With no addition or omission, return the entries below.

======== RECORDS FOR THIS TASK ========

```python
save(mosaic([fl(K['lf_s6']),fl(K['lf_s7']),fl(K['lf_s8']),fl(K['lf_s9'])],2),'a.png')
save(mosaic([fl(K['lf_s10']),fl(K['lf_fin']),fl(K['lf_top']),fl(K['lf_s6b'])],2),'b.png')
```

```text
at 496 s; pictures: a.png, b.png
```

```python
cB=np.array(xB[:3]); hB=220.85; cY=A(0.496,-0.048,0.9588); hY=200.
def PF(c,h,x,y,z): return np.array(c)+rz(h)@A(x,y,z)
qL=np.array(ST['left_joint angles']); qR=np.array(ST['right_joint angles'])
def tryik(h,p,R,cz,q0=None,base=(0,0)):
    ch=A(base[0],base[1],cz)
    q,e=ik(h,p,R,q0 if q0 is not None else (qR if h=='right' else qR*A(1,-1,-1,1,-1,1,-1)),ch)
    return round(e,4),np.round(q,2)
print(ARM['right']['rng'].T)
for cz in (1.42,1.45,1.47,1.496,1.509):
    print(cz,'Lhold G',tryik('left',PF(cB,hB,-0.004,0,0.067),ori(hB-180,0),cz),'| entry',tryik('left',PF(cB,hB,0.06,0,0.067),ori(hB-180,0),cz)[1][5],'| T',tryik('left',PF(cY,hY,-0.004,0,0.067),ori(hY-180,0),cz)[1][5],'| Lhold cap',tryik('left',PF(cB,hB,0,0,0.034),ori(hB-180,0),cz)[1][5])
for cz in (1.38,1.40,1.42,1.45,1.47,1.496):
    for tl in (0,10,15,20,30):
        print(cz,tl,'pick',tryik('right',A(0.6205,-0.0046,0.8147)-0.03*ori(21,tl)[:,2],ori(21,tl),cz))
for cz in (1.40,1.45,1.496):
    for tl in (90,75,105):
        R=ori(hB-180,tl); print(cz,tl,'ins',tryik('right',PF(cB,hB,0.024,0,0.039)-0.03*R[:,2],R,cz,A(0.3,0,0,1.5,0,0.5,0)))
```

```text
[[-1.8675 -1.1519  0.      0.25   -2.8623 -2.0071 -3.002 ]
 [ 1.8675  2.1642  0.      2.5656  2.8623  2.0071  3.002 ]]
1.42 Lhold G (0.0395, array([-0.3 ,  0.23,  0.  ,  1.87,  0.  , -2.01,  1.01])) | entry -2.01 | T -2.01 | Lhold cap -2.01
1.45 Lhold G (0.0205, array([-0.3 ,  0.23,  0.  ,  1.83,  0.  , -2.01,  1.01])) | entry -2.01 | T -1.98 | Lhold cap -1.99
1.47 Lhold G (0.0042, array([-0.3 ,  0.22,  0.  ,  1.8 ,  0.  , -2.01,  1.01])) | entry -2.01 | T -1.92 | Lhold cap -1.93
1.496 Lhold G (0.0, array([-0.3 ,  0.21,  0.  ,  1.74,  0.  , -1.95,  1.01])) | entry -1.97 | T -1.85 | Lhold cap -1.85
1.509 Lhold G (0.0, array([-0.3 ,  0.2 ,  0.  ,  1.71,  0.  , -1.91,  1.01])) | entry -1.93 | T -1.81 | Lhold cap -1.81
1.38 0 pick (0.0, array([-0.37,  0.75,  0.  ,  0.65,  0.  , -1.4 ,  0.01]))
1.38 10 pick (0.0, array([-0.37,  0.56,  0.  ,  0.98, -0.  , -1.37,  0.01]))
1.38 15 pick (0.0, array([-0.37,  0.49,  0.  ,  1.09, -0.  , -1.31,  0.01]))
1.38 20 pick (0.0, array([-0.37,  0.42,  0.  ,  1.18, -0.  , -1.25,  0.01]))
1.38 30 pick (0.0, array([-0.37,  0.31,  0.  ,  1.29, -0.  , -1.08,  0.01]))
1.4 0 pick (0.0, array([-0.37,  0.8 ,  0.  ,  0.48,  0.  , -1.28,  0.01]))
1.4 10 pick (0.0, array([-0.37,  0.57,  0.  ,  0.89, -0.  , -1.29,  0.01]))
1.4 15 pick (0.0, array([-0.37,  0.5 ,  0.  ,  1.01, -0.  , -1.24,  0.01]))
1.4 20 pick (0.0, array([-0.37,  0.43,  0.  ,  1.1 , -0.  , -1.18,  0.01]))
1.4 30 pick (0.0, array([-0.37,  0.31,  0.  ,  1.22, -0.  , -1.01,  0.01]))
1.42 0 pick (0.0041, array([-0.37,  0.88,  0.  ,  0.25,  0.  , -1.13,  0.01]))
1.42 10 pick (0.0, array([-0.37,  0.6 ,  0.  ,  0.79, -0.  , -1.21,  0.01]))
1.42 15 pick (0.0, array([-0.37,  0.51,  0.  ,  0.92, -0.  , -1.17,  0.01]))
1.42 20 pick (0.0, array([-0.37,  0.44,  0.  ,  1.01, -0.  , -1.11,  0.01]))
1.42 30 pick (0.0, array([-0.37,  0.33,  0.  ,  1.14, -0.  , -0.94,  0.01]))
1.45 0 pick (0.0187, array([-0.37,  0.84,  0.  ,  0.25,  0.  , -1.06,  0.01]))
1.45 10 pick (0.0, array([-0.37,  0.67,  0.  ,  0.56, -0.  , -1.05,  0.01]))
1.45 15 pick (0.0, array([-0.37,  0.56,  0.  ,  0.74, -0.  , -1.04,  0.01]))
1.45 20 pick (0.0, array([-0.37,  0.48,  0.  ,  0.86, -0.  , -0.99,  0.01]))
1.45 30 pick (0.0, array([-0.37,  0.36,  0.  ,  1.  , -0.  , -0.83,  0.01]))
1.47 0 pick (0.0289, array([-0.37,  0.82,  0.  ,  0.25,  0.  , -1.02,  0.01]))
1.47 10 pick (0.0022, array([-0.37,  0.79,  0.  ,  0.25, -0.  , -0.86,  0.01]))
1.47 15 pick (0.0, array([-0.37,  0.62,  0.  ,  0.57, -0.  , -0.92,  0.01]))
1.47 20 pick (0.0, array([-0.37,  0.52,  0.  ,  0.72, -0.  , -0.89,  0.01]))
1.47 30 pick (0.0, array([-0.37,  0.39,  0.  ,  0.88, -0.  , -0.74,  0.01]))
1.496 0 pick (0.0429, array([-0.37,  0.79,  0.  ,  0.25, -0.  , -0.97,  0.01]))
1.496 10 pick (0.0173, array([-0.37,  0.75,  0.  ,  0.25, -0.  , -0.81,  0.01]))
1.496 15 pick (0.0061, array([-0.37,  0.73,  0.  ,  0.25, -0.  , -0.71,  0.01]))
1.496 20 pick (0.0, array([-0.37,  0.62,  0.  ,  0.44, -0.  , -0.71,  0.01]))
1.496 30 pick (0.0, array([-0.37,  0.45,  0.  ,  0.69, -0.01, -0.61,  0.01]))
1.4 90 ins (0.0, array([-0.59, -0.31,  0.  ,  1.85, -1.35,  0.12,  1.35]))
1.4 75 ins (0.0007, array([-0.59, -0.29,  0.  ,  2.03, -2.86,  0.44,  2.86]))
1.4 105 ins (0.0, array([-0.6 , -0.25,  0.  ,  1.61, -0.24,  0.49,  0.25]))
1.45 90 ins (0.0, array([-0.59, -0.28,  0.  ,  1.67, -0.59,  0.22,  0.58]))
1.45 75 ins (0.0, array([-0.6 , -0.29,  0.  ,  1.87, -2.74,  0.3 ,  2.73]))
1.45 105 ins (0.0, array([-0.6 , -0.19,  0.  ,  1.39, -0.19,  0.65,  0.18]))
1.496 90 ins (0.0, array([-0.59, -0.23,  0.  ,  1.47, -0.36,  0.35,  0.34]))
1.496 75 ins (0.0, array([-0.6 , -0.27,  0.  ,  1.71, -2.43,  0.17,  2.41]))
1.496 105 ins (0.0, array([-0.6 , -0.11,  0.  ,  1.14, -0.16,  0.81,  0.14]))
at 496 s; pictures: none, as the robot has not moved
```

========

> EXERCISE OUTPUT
```python
save(mosaic([fl(K['lf_s6']),fl(K['lf_s7']),fl(K['lf_s8']),fl(K['lf_s9'])],2),'a.png')
save(mosaic([fl(K['lf_s10']),fl(K['lf_fin']),fl(K['lf_top']),fl(K['lf_s6b'])],2),'b.png')
```

```text
at 496 s; pictures: a.png, b.png
```

```python
cB=np.array(xB[:3]); hB=220.85; cY=A(0.496,-0.048,0.9588); hY=200.
def PF(c,h,x,y,z): return np.array(c)+rz(h)@A(x,y,z)
qL=np.array(ST['left_joint angles']); qR=np.array(ST['right_joint angles'])
def tryik(h,p,R,cz,q0=None,base=(0,0)):
    ch=A(base[0],base[1],cz)
    q,e=ik(h,p,R,q0 if q0 is not None else (qR if h=='right' else qR*A(1,-1,-1,1,-1,1,-1)),ch)
    return round(e,4),np.round(q,2)
print(ARM['right']['rng'].T)
for cz in (1.42,1.45,1.47,1.496,1.509):
    print(cz,'Lhold G',tryik('left',PF(cB,hB,-0.004,0,0.067),ori(hB-180,0),cz),'| entry',tryik('left',PF(cB,hB,0.06,0,0.067),ori(hB-180,0),cz)[1][5],'| T',tryik('left',PF(cY,hY,-0.004,0,0.067),ori(hY-180,0),cz)[1][5],'| Lhold cap',tryik('left',PF(cB,hB,0,0,0.034),ori(hB-180,0),cz)[1][5])
for cz in (1.38,1.40,1.42,1.45,1.47,1.496):
    for tl in (0,10,15,20,30):
        print(cz,tl,'pick',tryik('right',A(0.6205,-0.0046,0.8147)-0.03*ori(21,tl)[:,2],ori(21,tl),cz))
for cz in (1.40,1.45,1.496):
    for tl in (90,75,105):
        R=ori(hB-180,tl); print(cz,tl,'ins',tryik('right',PF(cB,hB,0.024,0,0.039)-0.03*R[:,2],R,cz,A(0.3,0,0,1.5,0,0.5,0)))
```

```text
[[-1.8675 -1.1519  0.      0.25   -2.8623 -2.0071 -3.002 ]
 [ 1.8675  2.1642  0.      2.5656  2.8623  2.0071  3.002 ]]
1.42 Lhold G (0.0395, array([-0.3 ,  0.23,  0.  ,  1.87,  0.  , -2.01,  1.01])) | entry -2.01 | T -2.01 | Lhold cap -2.01
1.45 Lhold G (0.0205, array([-0.3 ,  0.23,  0.  ,  1.83,  0.  , -2.01,  1.01])) | entry -2.01 | T -1.98 | Lhold cap -1.99
1.47 Lhold G (0.0042, array([-0.3 ,  0.22,  0.  ,  1.8 ,  0.  , -2.01,  1.01])) | entry -2.01 | T -1.92 | Lhold cap -1.93
1.496 Lhold G (0.0, array([-0.3 ,  0.21,  0.  ,  1.74,  0.  , -1.95,  1.01])) | entry -1.97 | T -1.85 | Lhold cap -1.85
1.509 Lhold G (0.0, array([-0.3 ,  0.2 ,  0.  ,  1.71,  0.  , -1.91,  1.01])) | entry -1.93 | T -1.81 | Lhold cap -1.81
1.38 0 pick (0.0, array([-0.37,  0.75,  0.  ,  0.65,  0.  , -1.4 ,  0.01]))
1.38 10 pick (0.0, array([-0.37,  0.56,  0.  ,  0.98, -0.  , -1.37,  0.01]))
1.38 15 pick (0.0, array([-0.37,  0.49,  0.  ,  1.09, -0.  , -1.31,  0.01]))
1.38 20 pick (0.0, array([-0.37,  0.42,  0.  ,  1.18, -0.  , -1.25,  0.01]))
1.38 30 pick (0.0, array([-0.37,  0.31,  0.  ,  1.29, -0.  , -1.08,  0.01]))
1.4 0 pick (0.0, array([-0.37,  0.8 ,  0.  ,  0.48,  0.  , -1.28,  0.01]))
1.4 10 pick (0.0, array([-0.37,  0.57,  0.  ,  0.89, -0.  , -1.29,  0.01]))
1.4 15 pick (0.0, array([-0.37,  0.5 ,  0.  ,  1.01, -0.  , -1.24,  0.01]))
1.4 20 pick (0.0, array([-0.37,  0.43,  0.  ,  1.1 , -0.  , -1.18,  0.01]))
1.4 30 pick (0.0, array([-0.37,  0.31,  0.  ,  1.22, -0.  , -1.01,  0.01]))
1.42 0 pick (0.0041, array([-0.37,  0.88,  0.  ,  0.25,  0.  , -1.13,  0.01]))
1.42 10 pick (0.0, array([-0.37,  0.6 ,  0.  ,  0.79, -0.  , -1.21,  0.01]))
1.42 15 pick (0.0, array([-0.37,  0.51,  0.  ,  0.92, -0.  , -1.17,  0.01]))
1.42 20 pick (0.0, array([-0.37,  0.44,  0.  ,  1.01, -0.  , -1.11,  0.01]))
1.42 30 pick (0.0, array([-0.37,  0.33,  0.  ,  1.14, -0.  , -0.94,  0.01]))
1.45 0 pick (0.0187, array([-0.37,  0.84,  0.  ,  0.25,  0.  , -1.06,  0.01]))
1.45 10 pick (0.0, array([-0.37,  0.67,  0.  ,  0.56, -0.  , -1.05,  0.01]))
1.45 15 pick (0.0, array([-0.37,  0.56,  0.  ,  0.74, -0.  , -1.04,  0.01]))
1.45 20 pick (0.0, array([-0.37,  0.48,  0.  ,  0.86, -0.  , -0.99,  0.01]))
1.45 30 pick (0.0, array([-0.37,  0.36,  0.  ,  1.  , -0.  , -0.83,  0.01]))
1.47 0 pick (0.0289, array([-0.37,  0.82,  0.  ,  0.25,  0.  , -1.02,  0.01]))
1.47 10 pick (0.0022, array([-0.37,  0.79,  0.  ,  0.25, -0.  , -0.86,  0.01]))
1.47 15 pick (0.0, array([-0.37,  0.62,  0.  ,  0.57, -0.  , -0.92,  0.01]))
1.47 20 pick (0.0, array([-0.37,  0.52,  0.  ,  0.72, -0.  , -0.89,  0.01]))
1.47 30 pick (0.0, array([-0.37,  0.39,  0.  ,  0.88, -0.  , -0.74,  0.01]))
1.496 0 pick (0.0429, array([-0.37,  0.79,  0.  ,  0.25, -0.  , -0.97,  0.01]))
1.496 10 pick (0.0173, array([-0.37,  0.75,  0.  ,  0.25, -0.  , -0.81,  0.01]))
1.496 15 pick (0.0061, array([-0.37,  0.73,  0.  ,  0.25, -0.  , -0.71,  0.01]))
1.496 20 pick (0.0, array([-0.37,  0.62,  0.  ,  0.44, -0.  , -0.71,  0.01]))
1.496 30 pick (0.0, array([-0.37,  0.45,  0.  ,  0.69, -0.01, -0.61,  0.01]))
1.4 90 ins (0.0, array([-0.59, -0.31,  0.  ,  1.85, -1.35,  0.12,  1.35]))
1.4 75 ins (0.0007, array([-0.59, -0.29,  0.  ,  2.03, -2.86,  0.44,  2.86]))
1.4 105 ins (0.0, array([-0.6 , -0.25,  0.  ,  1.61, -0.24,  0.49,  0.25]))
1.45 90 ins (0.0, array([-0.59, -0.28,  0.  ,  1.67, -0.59,  0.22,  0.58]))
1.45 75 ins (0.0, array([-0.6 , -0.29,  0.  ,  1.87, -2.74,  0.3 ,  2.73]))
1.45 105 ins (0.0, array([-0.6 , -0.19,  0.  ,  1.39, -0.19,  0.65,  0.18]))
1.496 90 ins (0.0, array([-0.59, -0.23,  0.  ,  1.47, -0.36,  0.35,  0.34]))
1.496 75 ins (0.0, array([-0.6 , -0.27,  0.  ,  1.71, -2.43,  0.17,  2.41]))
1.496 105 ins (0.0, array([-0.6 , -0.11,  0.  ,  1.14, -0.16,  0.81,  0.14]))
at 496 s; pictures: none, as the robot has not moved
```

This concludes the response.